Don’t Start From Scratch
Bacigalupo offers the following tips from his experience funding New Work City, which was the first dedicated coworking space in New York City.
0. Don’t start from scratch.
The biggest reason for our success was the years of community building we did before launching the project. In many ways, the success of the Kickstarter was validation for the work we had done to that point, more than a successful campaign unto itself. As such, I have little experience mounting a successful Kickstarter project without the aid of a dedicated community.
1. Be extra cautious offering any prizes that don’t scale well.
Especially at the low levels, you don’t want to commit to giving away things that increase your labor as more people pledge. It’s a scary thing. Ideally, you should try to offer things that cost little or nothing and can easily be reproduced and distributed in unlimited quantities. Digital things and soft services are obviously great.
2. Only offer things that cost a tiny fraction of what people pledge, if anything.
It doesn’t make sense to offer stickers, for example, to everyone who pledges $1. It might make sense at $10.
3. Be ready to wait forever for payment…and not get as much as you thought.
Receiving payment once the campaign is over takes weeks. Kickstarter takes its cut, but you will also get some declined payments from people who pledged but then either rescinded or something went wrong with their credit card. Set expectations accordingly.
4. Your best times will be the beginning and end.

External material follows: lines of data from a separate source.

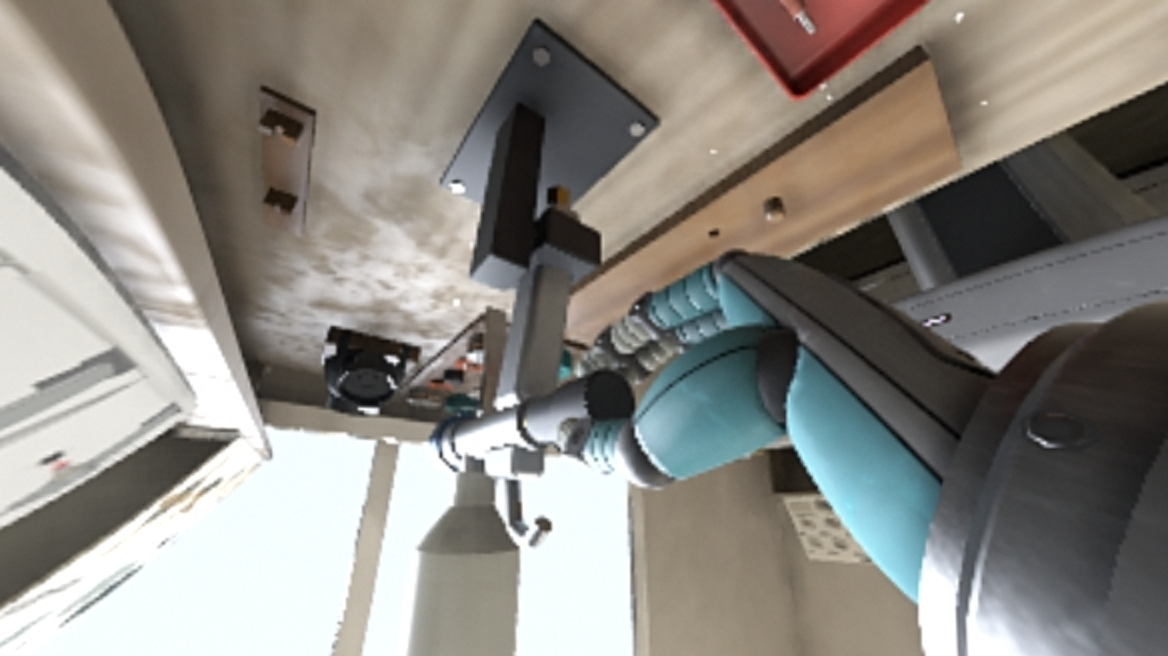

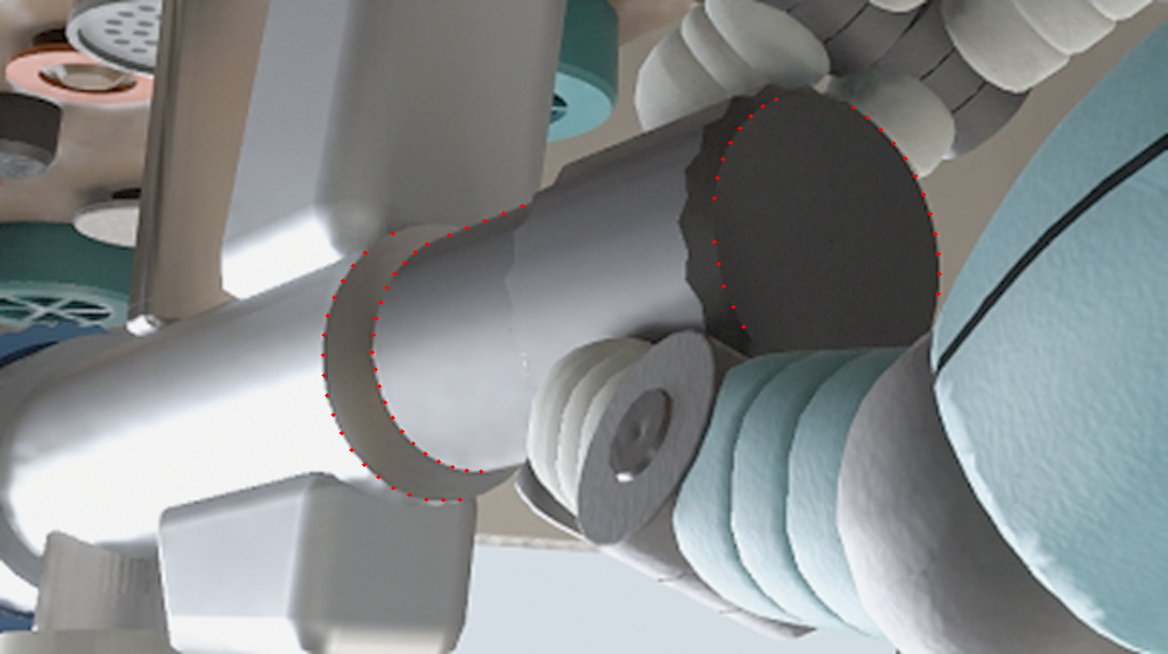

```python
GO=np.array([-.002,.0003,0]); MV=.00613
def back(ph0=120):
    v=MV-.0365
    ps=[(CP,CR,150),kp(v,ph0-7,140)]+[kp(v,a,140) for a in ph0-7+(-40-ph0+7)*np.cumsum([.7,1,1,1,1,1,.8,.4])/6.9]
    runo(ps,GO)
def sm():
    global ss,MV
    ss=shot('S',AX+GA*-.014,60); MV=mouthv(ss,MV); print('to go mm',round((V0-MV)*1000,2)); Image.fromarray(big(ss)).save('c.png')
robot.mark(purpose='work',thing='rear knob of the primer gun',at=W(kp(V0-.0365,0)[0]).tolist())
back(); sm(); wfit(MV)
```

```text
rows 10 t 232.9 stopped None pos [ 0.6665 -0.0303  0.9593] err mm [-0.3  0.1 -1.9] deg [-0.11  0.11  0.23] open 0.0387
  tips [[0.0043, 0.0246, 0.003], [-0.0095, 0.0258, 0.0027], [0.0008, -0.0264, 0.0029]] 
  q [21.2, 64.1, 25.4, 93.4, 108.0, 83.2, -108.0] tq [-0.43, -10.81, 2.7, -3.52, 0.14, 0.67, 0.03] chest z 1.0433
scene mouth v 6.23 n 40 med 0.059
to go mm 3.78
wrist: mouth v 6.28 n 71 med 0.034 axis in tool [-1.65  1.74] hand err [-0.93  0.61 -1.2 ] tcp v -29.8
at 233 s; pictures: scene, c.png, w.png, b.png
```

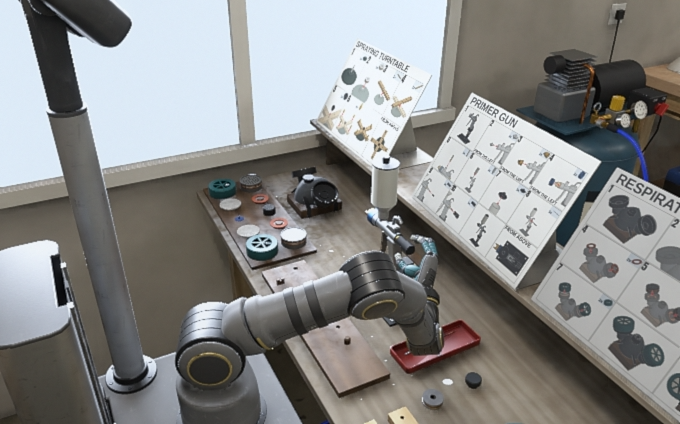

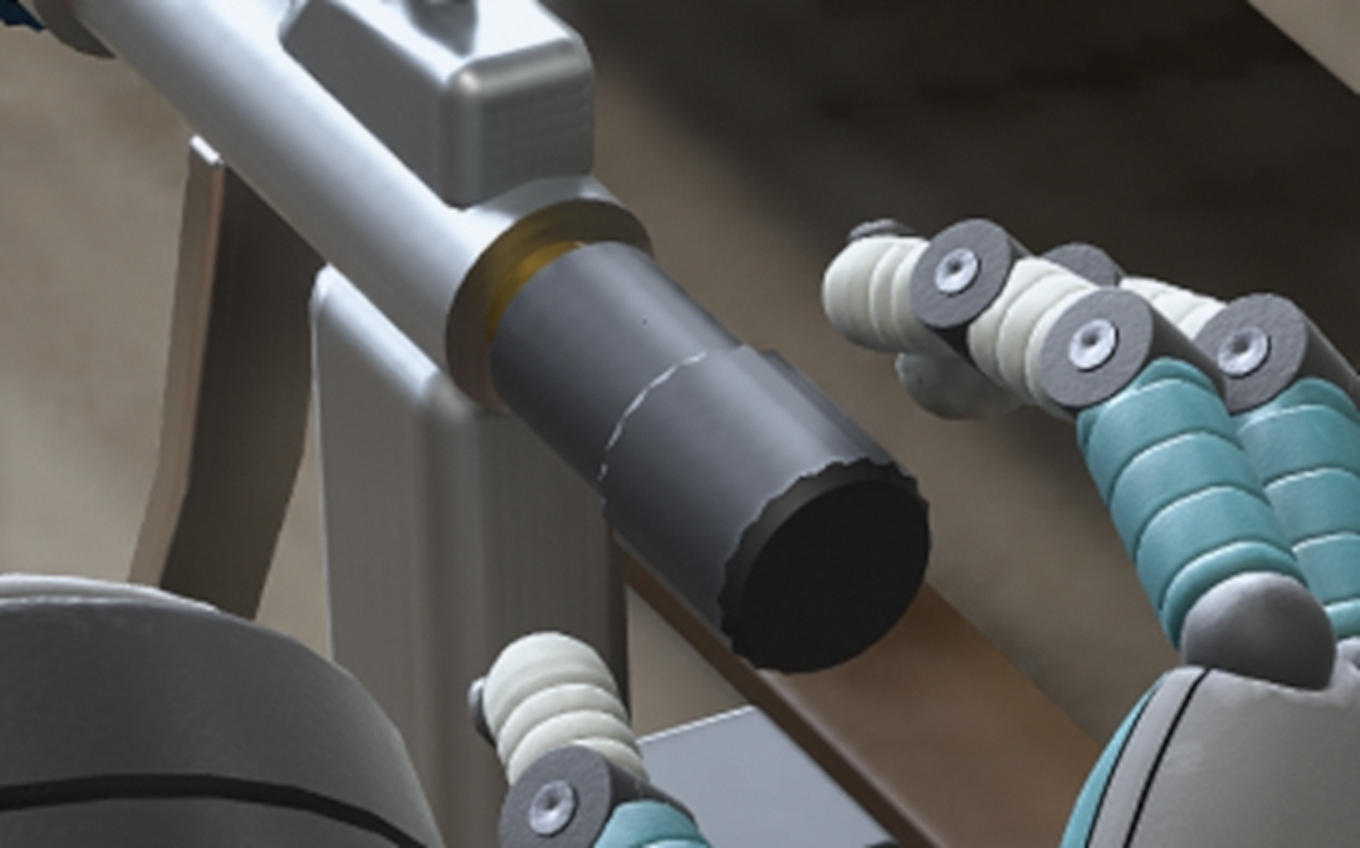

Prepare to make big pushes accordingly, and brainstorm creative ways to maintain some momentum during the middle phases.
5. Send regular updates to your pledgers.
At least once per week, let them know how things are going. These people can be your evangelists and, if properly motivated, are often in a position to easily increase their pledge amounts. People love getting updates.
6. Line up some ringers.
If you have a close personal friend who wants to pledge a large dollar amount to you (say, $500 or $1000), have them hold off until you know whether they really need to boost the Kickstarter campaign. Ideally, they could circumvent Kickstarter and give you the money directly—but if you need them to get the campaign funded, they can be at the ready.
7. Look at other successful campaigns.
I learned a ton by finding other campaigns that were similar to mine, though I couldn’t count on any of them for a comprehensive strategy.
Have you crowdfunded a coworking space or project? What was your experience?